Светлый фон

Предвкушая приятную ночь в женских объятьях, Юлиан переложил плащ в другую руку, галантно улыбнулся и вошел внутрь.

Наурика лежала на кушетке, подбитой алыми тканями, утонув в подушках, и подпирала голову кулачком. Вид у нее был грозный-прегрозный, губы плотно сжаты, а брови — нахмурены. Но Юлиана было не обмануть. За свои полсотни лет он пусть и не познал женщин целиком, но хотя бы отчасти стал понимать их. И напускная суровость Наурики, которая привыкла, что все вокруг нее пляшут, ублажая, его только раззадорила. На столике были разлиты в графинах алая кровь и рубиновое вино. С улыбкой и хитрым взглядом Юлиан прошел мимо Наурики, словно ее и не было здесь, налил уверенным жестом себе напиток, принюхался и принялся смаковать. Затем он встал у окна. За окном неистово бился дождь, швыряя тяжелые капли в стекло.

Наурика вздернула бровь, как любила это делать, но смолчала. Она продолжала выжидать, не шелохнувшись. Наконец Юлиан отошел от окна, за которым разворачивалась мрачная картина, присел рядом с королевой и словно впервые обратил на нее внимание.

— Мне кажется, ты сюда приходишь выпить, — с иронией заметила она, — а не ко мне.

Юлиан промолчал, лишь ответно вскинул брови и хитро улыбнулся. Он продолжал смаковать кровь, и в глазах Наурики скрытое недовольство женщины, с которой играют, сменилось неким животным восторгом.

Они оба молчали и обменивались ухмылками. Между ними не было ни любви, ни каких-либо клятв верности, так как оба являлись любовниками, назначенными друг другу из политических соображений. Для Наурики ее любовник был возможностью получить мужскую ласку через эту лазейку с Вестником Гаара, несущим здоровье, чтобы не потерять лицо при дворе и не забеременеть, а для Юлиана королева стала приятным времяпрепровождением и утолением амбиций, ростки которых появились в его душе. Но больше всех здесь, конечно, выигрывал Илла Ралмантон: он держал под контролем столь опасную позицию, как фаворит королевы, и имел виды на то, чтобы его наследник крепко вошел во дворец, получив чин.

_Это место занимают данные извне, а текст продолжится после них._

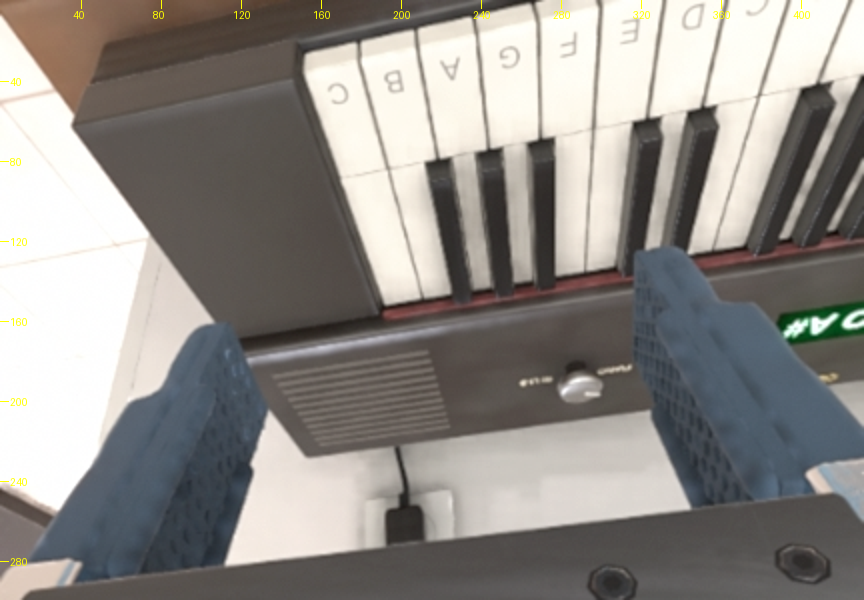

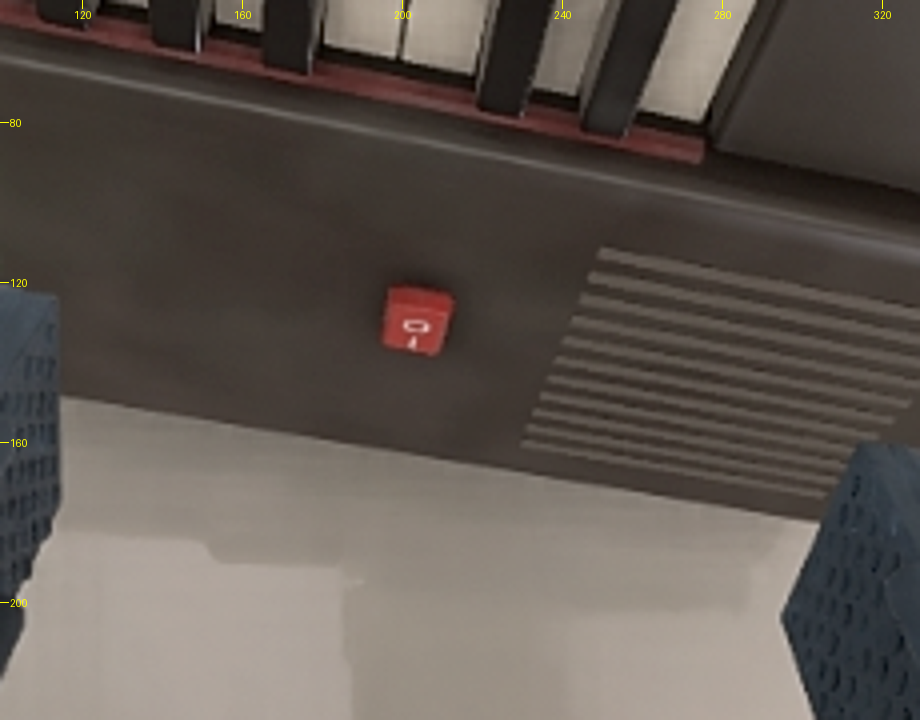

Но все же между этими двумя завязалось некое подобие дружбы. Они были почти ровесниками и находили в объятьях друг друга и порок, и тайну, и разговоры. Эти встречи в освещенной лишь одним сильфовским фонарем комнате были для них отдыхом для души и тела.

И вот Юлиан потянулся к лежащей на подушках женщине, поднял ее как пушинку и усадил к себе на колени. Волосы ее, заплетенные в сложную косу, с древесными заколками между каштановыми локонами, отливали шелком в рассеянном свете светильника. Юлиан находил свою прелесть в этой выглаженной магами, но зрелой красоте, в этих мудрых глазах, в которых переплетались опыт, ответственность и усталость. Он неспешно потянул завязки платья, обшитого золотом и серебром так, что оно походило на выходной наряд и стоило наверняка так же. Наурика лежала, и на ее лице блуждала томная улыбка. Ей нравилось, когда ее так медленно раздевали. Ей нравилось и когда ее раздевали быстро. Она вообще поняла, что их с Юлианом желания часто совпадают, и знала, что продлит статус Вестника на многие годы.